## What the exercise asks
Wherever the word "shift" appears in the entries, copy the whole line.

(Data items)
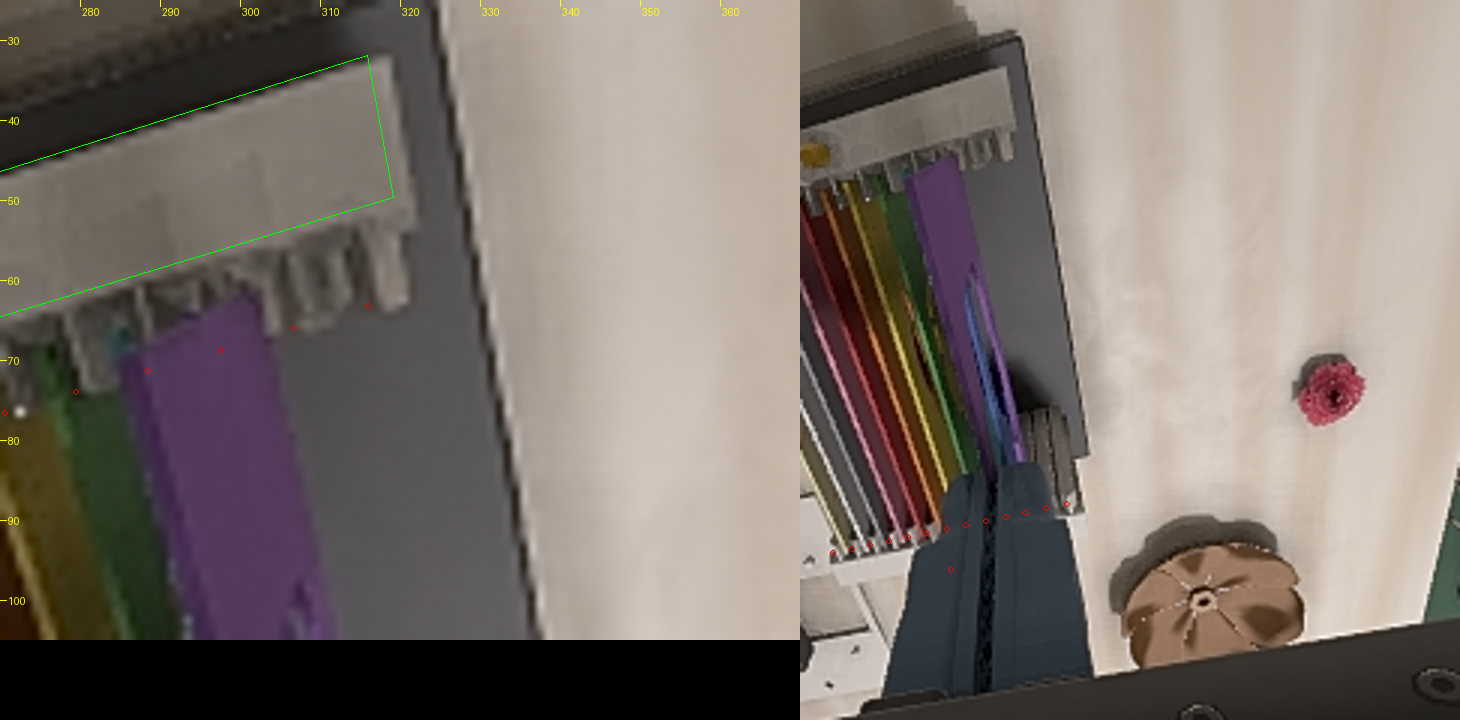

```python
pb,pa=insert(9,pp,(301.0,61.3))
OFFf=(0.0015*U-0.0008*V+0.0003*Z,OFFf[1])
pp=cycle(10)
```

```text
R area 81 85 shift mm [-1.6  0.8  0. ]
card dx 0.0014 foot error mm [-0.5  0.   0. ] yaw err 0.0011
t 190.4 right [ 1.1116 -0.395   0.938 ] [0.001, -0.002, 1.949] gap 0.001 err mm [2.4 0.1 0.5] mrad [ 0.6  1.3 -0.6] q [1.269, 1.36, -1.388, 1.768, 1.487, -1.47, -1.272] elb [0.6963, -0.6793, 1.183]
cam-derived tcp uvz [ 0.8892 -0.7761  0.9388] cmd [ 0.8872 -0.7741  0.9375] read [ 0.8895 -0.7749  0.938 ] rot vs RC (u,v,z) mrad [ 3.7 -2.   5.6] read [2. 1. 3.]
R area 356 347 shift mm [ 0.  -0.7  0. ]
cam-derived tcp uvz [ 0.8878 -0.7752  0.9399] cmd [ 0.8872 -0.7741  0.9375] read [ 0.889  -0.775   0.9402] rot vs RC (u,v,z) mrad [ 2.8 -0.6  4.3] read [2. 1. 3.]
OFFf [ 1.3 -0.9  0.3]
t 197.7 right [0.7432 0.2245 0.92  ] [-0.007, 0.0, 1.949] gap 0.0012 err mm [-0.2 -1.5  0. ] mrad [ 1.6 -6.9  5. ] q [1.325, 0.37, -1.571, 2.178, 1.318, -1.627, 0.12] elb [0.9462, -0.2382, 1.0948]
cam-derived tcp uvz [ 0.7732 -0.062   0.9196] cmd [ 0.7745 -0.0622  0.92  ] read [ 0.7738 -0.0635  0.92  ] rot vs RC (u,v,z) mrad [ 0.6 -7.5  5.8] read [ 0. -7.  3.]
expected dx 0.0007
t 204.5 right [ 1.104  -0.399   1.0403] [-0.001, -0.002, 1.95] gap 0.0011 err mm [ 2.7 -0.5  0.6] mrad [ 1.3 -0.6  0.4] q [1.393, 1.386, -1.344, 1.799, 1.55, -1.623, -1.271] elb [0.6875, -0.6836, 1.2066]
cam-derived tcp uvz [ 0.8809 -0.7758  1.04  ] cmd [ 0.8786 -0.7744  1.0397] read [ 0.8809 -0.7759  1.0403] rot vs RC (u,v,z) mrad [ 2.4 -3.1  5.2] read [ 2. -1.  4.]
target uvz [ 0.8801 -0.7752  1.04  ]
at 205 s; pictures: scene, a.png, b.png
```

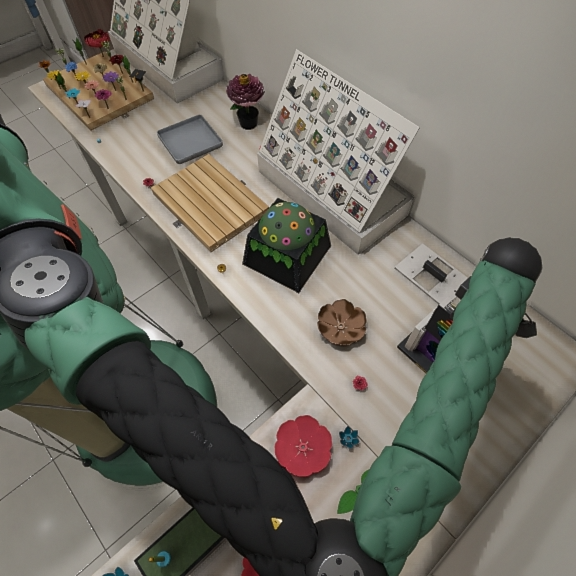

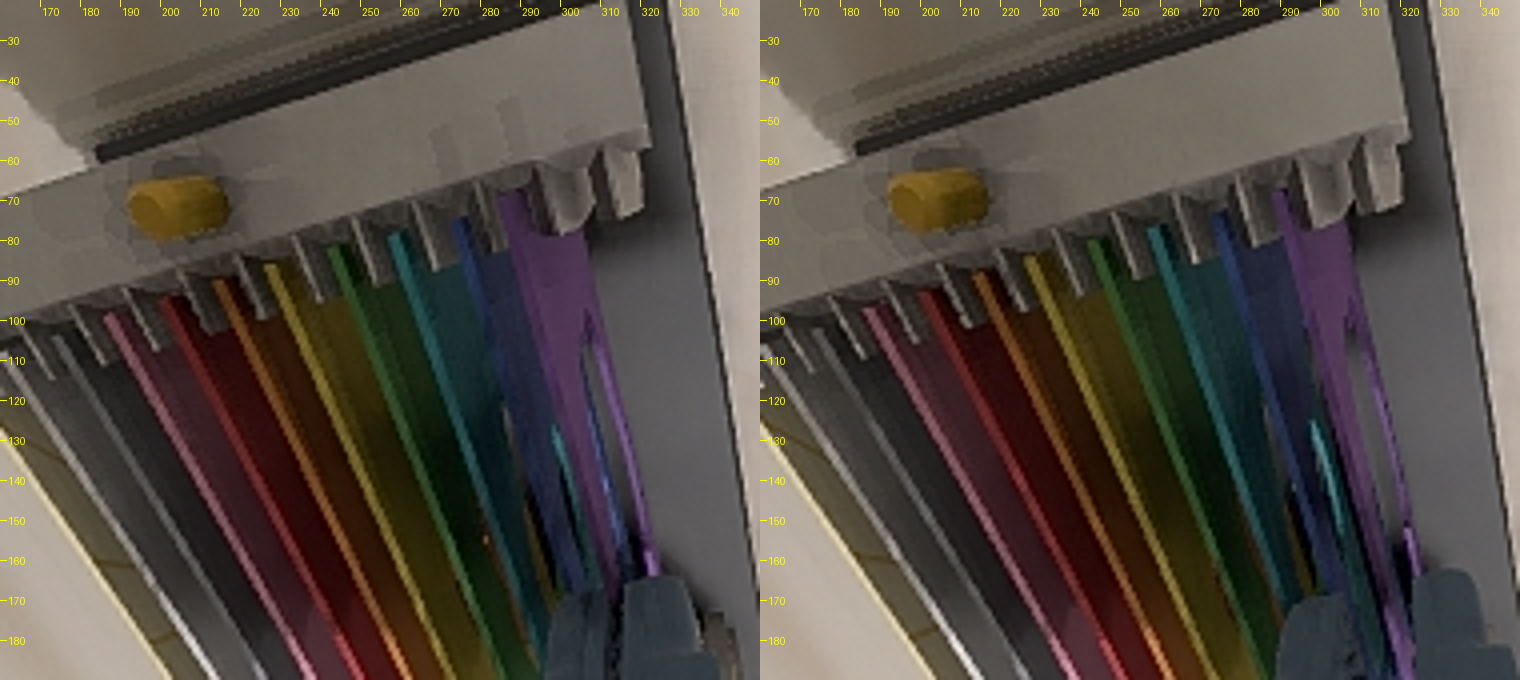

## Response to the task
R area 81 85 shift mm [-1.6  0.8  0. ]
R area 356 347 shift mm [ 0.  -0.7  0. ]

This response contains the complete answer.